Despite the rapid growth of online shopping in recent years, physical stores still make up around 84% of total retail sales in the United States, according to the Census Bureau.

“Online is a convenient, efficient channel for repeat purchases, reordering bath tissues, diapers, batteries,” said Shankar. “If you really want to build brands, the brick-and-mortar presence is critical.”

Analysts say physical department stores may be a vehicle for Amazon to gain a greater share of customers who prefer to shop in stores, don’t have credit cards to shop online, or live in areas Amazon doesn’t service.

“I believe that Amazon, in their endless intent to continue to grow, intends upon expanding their market share through customers who can’t or don’t want to shop via e-commerce,” said Mark Cohen, director of retail studies at Columbia Business School and the former chief executive of Sears Canada.

In categories like clothing and home decor, Cohen said, a physical presence appeals to customers “who do want to touch and feel products rather than buy them blindly.” Physical stores also better help drive impulse and unexpected purchases than online shopping, he said.

Amazon is trying to build out its private label brands such as Amazon Essentials, Goodthreads, and Core 10 clothing and Rivet and Stone & Beam furniture. These department stores would give Amazon a platform to introduce customers these less-familiar brands.

“Stores will help Amazon do a much better job of showcasing its offer, especially in own brand,” Neil Saunders, managing director at GlobalData Retail, said in an email to clients. Saunders noted that other online brands, such as Warby Parker and The RealReal, are also expanding their physical presence.

Finally, Amazon is rushing to expand same-day delivery and stores could double as shipping hubs for speedy online orders and locations where customers can scoop up online orders.

“These locations will function as last mile distribution hubs in highly populated urban areas, where distribution centers are not located,” said Matthew Katz, managing partner at SSA & Co., an advisory firm, in an email. This is an “advantage for same day, even same-hour delivery.”

‘Terrible track record’

There is no guarantee Amazon can create a vibrant department store, though.
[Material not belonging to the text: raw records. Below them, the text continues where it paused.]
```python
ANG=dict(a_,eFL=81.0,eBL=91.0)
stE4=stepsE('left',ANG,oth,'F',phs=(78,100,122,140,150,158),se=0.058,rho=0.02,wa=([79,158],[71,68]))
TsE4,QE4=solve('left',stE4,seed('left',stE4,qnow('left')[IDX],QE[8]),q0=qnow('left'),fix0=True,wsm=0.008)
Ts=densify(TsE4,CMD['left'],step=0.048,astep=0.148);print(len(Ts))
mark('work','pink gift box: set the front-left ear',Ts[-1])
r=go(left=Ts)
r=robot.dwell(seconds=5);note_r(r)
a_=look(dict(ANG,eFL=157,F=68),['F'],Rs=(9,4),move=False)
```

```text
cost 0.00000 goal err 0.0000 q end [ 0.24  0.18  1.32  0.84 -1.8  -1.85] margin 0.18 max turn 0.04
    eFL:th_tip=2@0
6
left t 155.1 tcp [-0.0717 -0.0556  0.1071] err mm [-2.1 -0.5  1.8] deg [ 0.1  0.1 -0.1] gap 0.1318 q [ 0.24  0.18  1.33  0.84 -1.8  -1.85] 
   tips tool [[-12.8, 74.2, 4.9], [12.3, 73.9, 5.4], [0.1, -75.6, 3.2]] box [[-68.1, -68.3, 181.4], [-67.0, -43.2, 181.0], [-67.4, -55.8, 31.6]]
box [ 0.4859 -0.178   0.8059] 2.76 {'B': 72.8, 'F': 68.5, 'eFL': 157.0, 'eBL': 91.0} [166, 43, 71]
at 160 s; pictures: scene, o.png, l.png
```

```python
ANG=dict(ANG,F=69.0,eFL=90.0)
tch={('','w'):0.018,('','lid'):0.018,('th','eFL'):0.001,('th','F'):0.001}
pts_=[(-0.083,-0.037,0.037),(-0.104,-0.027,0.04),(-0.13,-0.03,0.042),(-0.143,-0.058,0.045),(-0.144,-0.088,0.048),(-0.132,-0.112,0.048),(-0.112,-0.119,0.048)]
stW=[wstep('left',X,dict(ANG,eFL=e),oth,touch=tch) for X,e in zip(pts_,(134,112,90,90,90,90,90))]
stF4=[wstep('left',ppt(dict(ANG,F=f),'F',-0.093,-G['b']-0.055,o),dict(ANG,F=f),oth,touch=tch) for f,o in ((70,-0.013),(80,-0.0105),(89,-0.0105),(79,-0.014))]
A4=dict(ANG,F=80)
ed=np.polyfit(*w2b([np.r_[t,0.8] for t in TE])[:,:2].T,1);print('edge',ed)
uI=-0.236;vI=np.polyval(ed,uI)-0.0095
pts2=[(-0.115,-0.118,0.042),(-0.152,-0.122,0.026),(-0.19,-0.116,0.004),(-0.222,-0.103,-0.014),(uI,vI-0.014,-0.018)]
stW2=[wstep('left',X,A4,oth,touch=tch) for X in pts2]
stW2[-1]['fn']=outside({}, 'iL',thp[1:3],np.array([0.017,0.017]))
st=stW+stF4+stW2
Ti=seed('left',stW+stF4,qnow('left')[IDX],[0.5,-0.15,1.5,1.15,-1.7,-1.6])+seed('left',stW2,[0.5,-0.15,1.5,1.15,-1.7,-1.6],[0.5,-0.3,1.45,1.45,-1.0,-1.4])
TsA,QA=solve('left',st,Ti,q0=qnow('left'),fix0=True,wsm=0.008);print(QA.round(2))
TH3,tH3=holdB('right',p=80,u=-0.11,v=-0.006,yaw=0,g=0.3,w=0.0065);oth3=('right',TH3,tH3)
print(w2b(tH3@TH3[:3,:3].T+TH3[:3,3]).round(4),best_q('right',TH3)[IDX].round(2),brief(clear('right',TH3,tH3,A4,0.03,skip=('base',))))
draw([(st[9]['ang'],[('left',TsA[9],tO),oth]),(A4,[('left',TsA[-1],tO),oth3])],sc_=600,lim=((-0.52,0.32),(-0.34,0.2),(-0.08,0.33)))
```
Its recent forays into physical stores have been mixed.

Amazon is known as an online store, but it has moved into physical retail in recent years. In 2015, Amazon opened its first physical store, Amazon Books, in Seattle. Two years later, Amazon bought Whole Foods’ 471 stores for $13.7 billion. Amazon also has dozens of 4-Star stores, where it sells its highest-rated merchandise, Amazon Go cashier-less convenience stores, and pop-up stores. Amazon is also is building a new, separate line of grocery stores, called Amazon Fresh, to chase a mid-market shopper, different from Whole Foods’ high-end customer base.

As of December 31, 2020, Amazon had 611 physical stores in North America, including Whole Foods, according to its latest annual filing.

Amazon has not seen the same level of success with physical stores as it has online. Sales at Amazon’s physical stores dropped 0.18% in 2019 from the year prior to $17.2 billion and 5.6% in 2020 as more shoppers ordered online in the pandemic.

“Amazon has a terrible track record in physical retail,” said Sucharita Kodali, a retail analyst at Forrester.

Kodali said “department stores are a dying format” and it would be a mistake for Amazon to open a similar concept. The previous stores Amazon has opened have been “entirely unremarkable. It doesn’t lend any confidence in a thesis that Amazon’s next store is going to be a game changer.”